In the optimization,i believe lots of people heard about Penalty method & Augmented Lagrangian method,but i wonder why are the creators use "penalty" and "Augmented" to name these method .
Penalty means like punishment,but i can't understand the penalty parameter punish who or which function.
Augment means increase or add,but i can't really understand what does Augmented Lagrangian method Augment,i mean ,Augmented Lagrangian method should increase or add something to let itself be better than Lagrangian method,but what is that something?

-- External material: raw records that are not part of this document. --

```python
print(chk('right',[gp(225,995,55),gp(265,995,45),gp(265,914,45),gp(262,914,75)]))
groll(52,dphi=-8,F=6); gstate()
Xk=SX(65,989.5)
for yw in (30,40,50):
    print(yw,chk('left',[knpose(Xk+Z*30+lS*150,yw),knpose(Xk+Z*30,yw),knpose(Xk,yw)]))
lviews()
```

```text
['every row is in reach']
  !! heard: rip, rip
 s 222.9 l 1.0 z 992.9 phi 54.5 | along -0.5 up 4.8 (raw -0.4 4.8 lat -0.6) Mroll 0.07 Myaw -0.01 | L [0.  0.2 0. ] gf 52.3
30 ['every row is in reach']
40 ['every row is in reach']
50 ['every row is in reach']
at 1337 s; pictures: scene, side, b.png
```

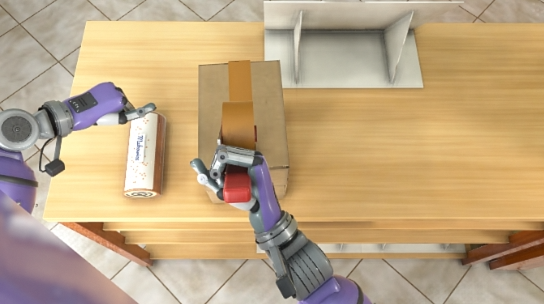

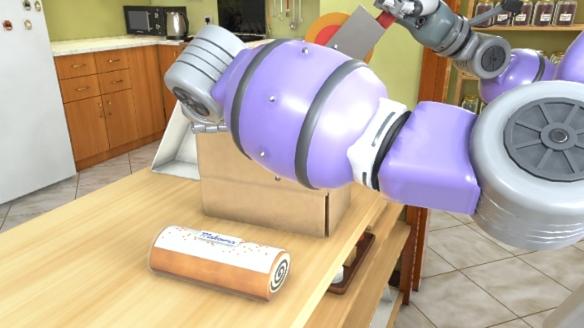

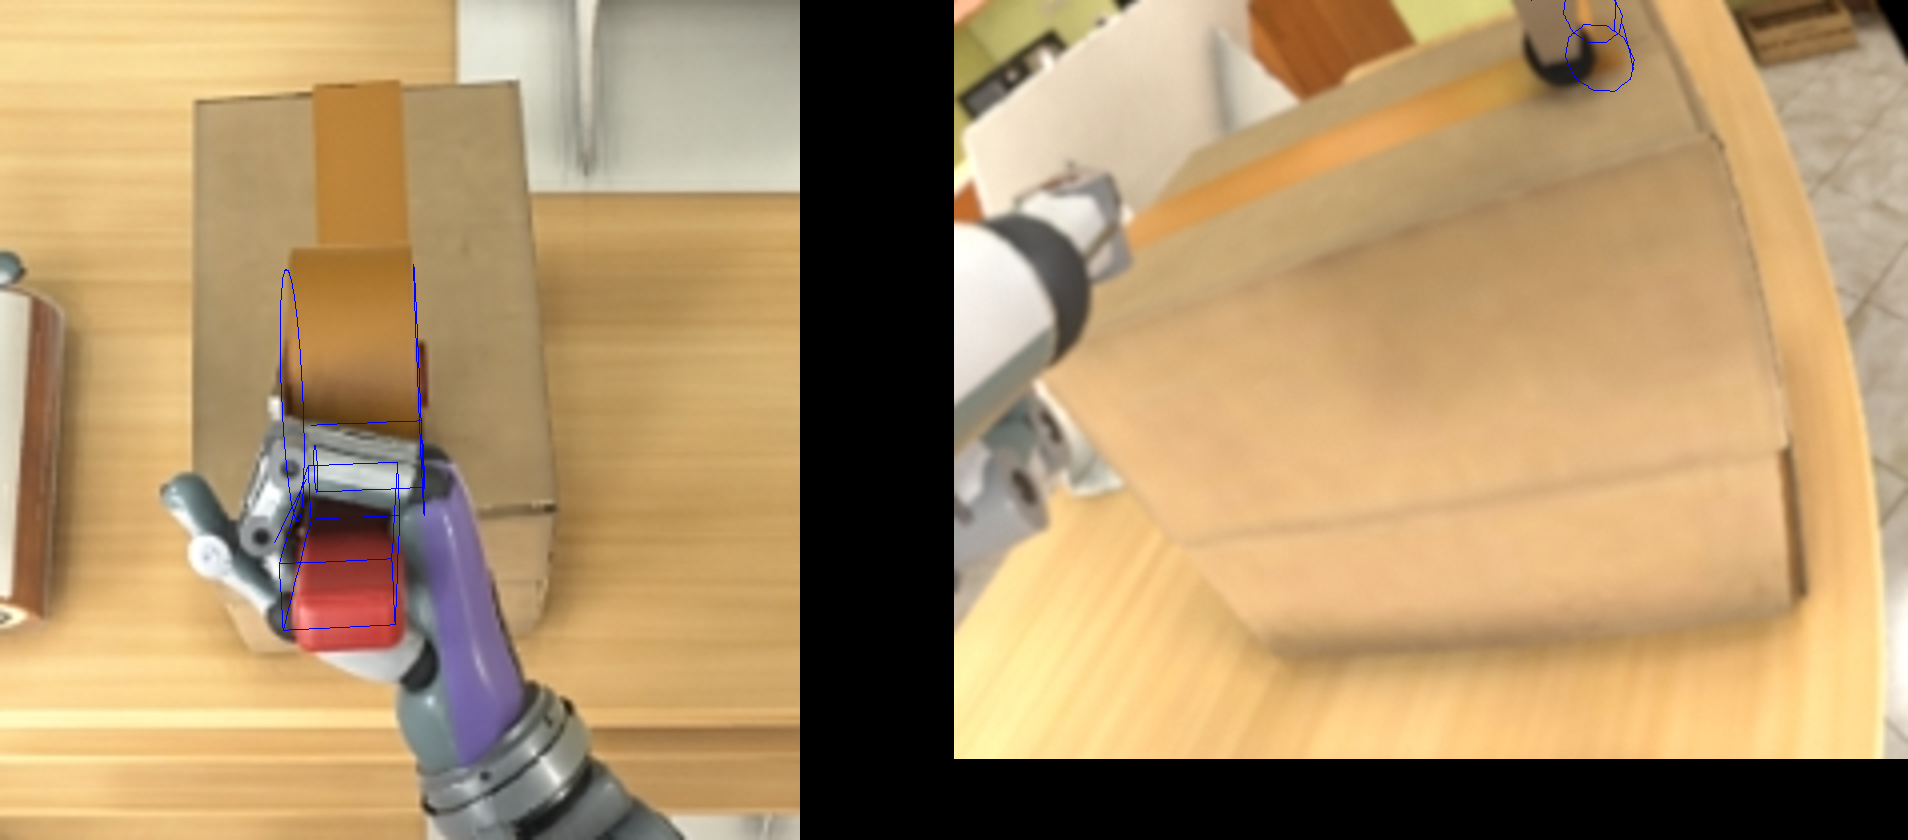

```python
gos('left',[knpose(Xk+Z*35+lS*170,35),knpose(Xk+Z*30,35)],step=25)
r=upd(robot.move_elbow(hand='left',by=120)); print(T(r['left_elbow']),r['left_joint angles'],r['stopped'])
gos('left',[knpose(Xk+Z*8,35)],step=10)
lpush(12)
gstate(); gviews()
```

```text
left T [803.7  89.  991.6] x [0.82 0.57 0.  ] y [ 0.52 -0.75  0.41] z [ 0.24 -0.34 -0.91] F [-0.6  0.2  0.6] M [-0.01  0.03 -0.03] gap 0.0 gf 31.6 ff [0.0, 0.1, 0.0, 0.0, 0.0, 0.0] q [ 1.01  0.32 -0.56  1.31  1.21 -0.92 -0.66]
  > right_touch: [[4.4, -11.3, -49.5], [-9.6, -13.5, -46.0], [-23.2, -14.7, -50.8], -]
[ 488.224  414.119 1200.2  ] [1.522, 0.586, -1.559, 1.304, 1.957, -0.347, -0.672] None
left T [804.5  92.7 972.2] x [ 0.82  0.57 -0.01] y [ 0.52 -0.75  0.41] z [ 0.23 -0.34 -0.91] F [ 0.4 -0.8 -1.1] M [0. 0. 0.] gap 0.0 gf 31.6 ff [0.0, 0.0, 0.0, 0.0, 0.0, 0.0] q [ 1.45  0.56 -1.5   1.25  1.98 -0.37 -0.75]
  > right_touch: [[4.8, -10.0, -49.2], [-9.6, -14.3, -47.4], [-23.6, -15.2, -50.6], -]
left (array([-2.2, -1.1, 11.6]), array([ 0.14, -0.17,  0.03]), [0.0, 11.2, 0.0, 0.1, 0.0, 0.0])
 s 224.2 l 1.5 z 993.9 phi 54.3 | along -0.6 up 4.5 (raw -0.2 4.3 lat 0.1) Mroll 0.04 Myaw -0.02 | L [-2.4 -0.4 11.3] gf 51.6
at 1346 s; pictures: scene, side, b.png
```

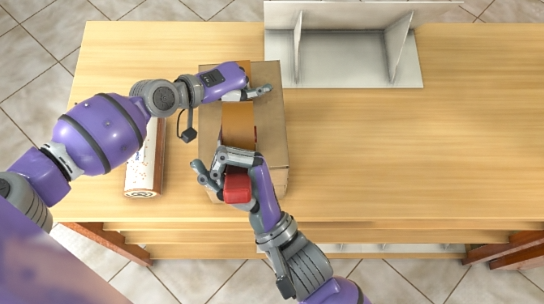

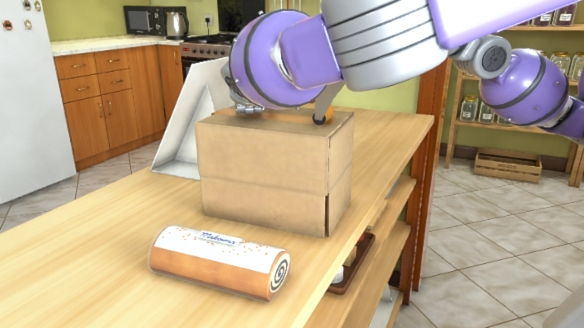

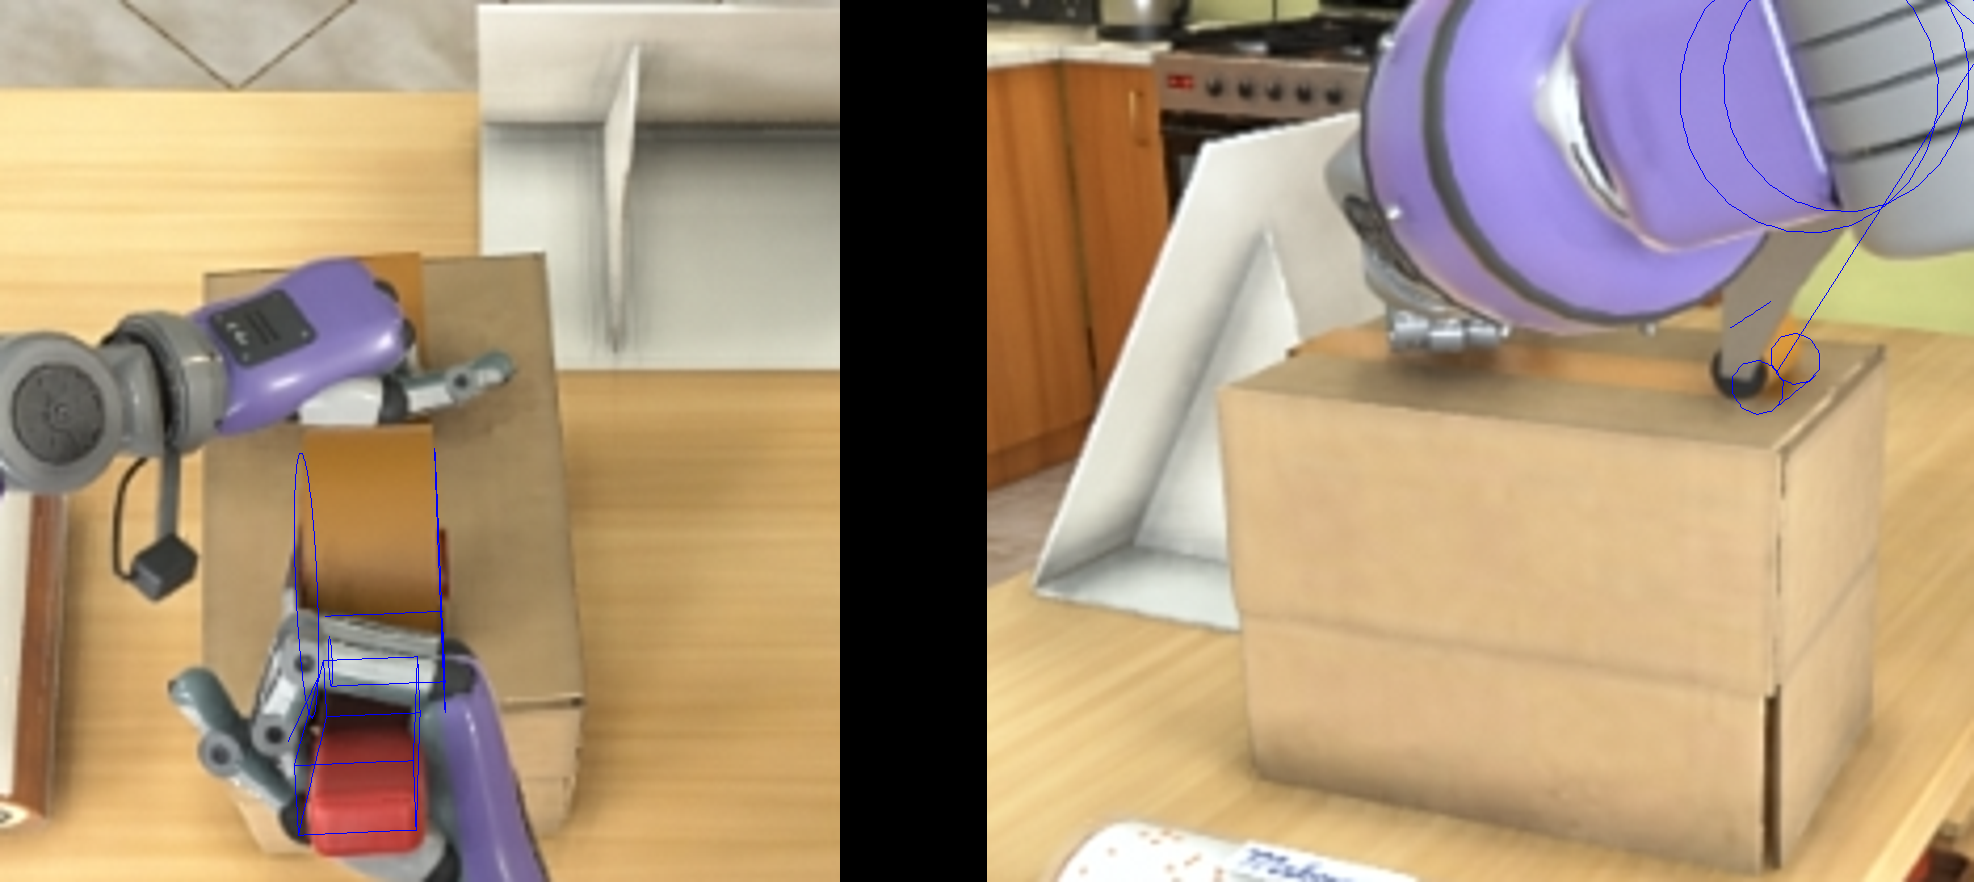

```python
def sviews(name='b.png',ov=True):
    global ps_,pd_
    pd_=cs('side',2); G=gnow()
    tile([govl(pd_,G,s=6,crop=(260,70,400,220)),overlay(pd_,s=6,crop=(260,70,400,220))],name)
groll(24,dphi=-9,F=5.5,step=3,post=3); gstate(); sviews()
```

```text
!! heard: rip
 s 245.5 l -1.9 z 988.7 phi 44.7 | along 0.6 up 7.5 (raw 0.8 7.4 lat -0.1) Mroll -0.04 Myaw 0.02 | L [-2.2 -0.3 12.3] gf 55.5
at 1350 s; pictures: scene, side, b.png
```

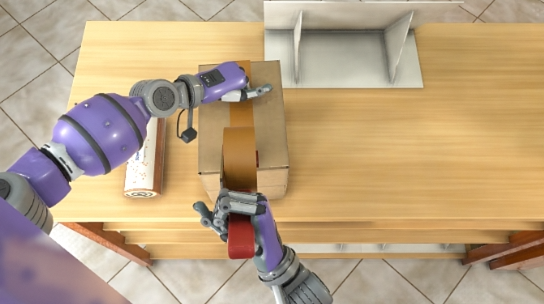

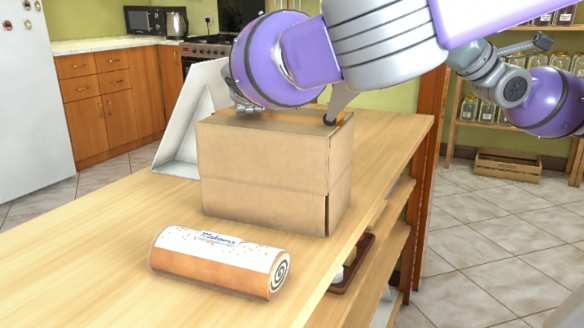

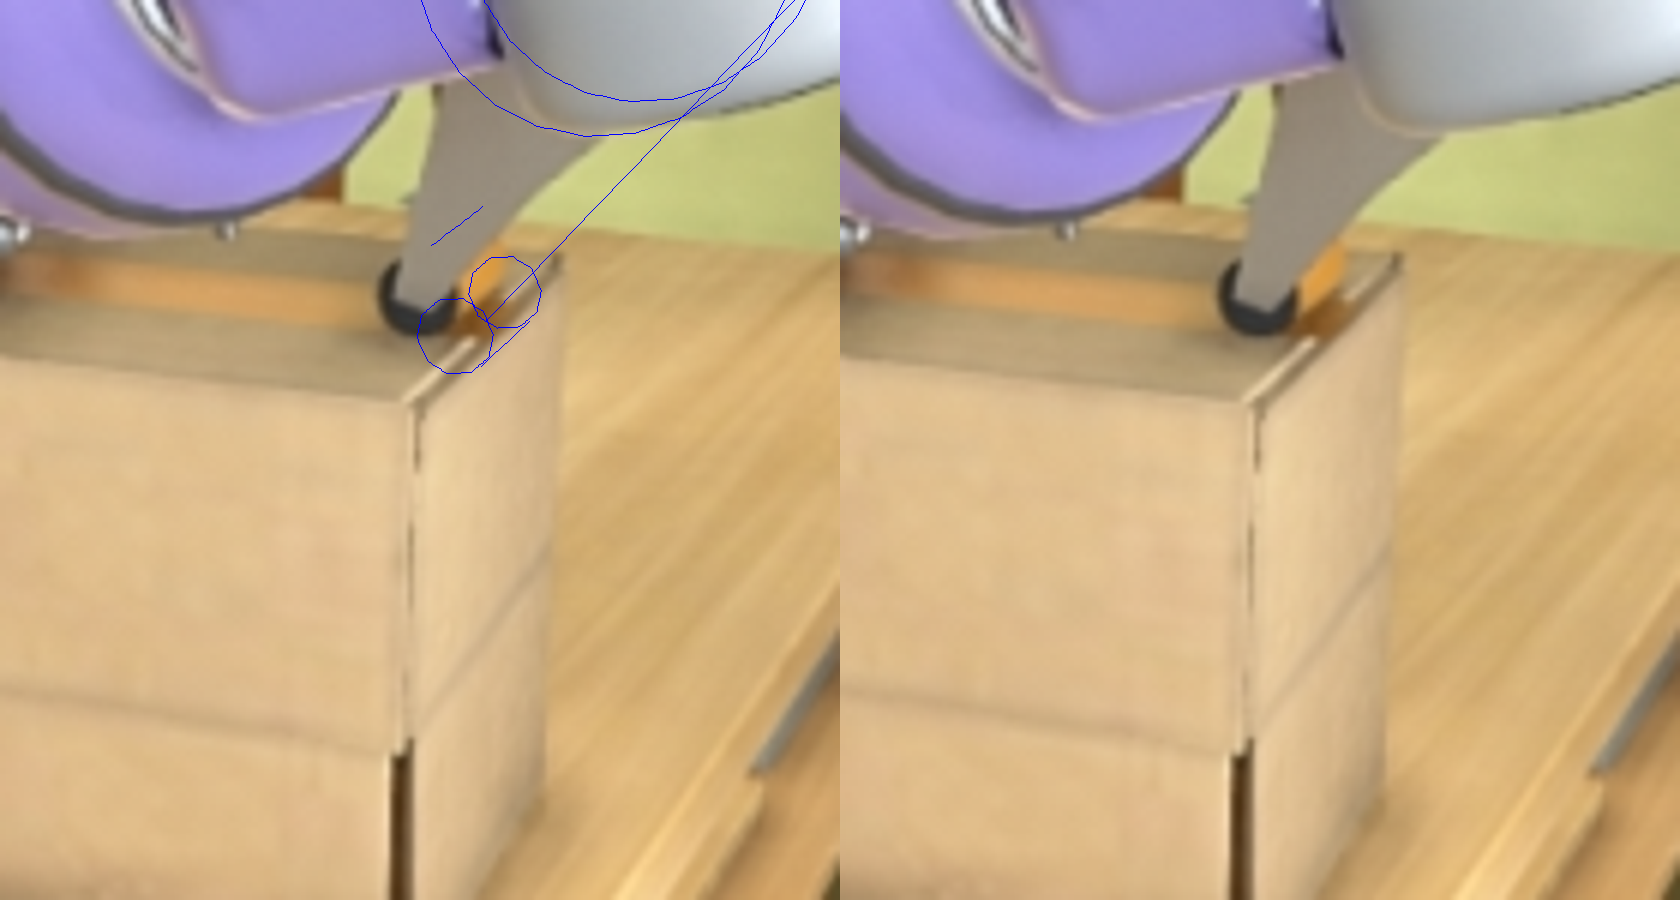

The reason i ask this is because i am afraid of misunderstanding the meaning of Augmented Lagrangian method and Penalty method,because honestly,optimization is abstract to me.
By the way , i saw this question: After reading the quadratic penalty method.i still don't understand what does it actually do,and the time of using it
Someone said the problem is easier to solve for small λ . As λ gets large the solution will lie in a steeper and steeper valley (see your picture above) which makes convergence difficult
However,wiki said The penalty method solves this problem, then at the next iteration it re-solves the problem using a larger value of ${\displaystyle \mu _{k}}$,so if the smaller ${\displaystyle \mu _{k}}$ can let the question easier to solve,why should i use bigger ${\displaystyle \mu _{k}}$ in the next iteration?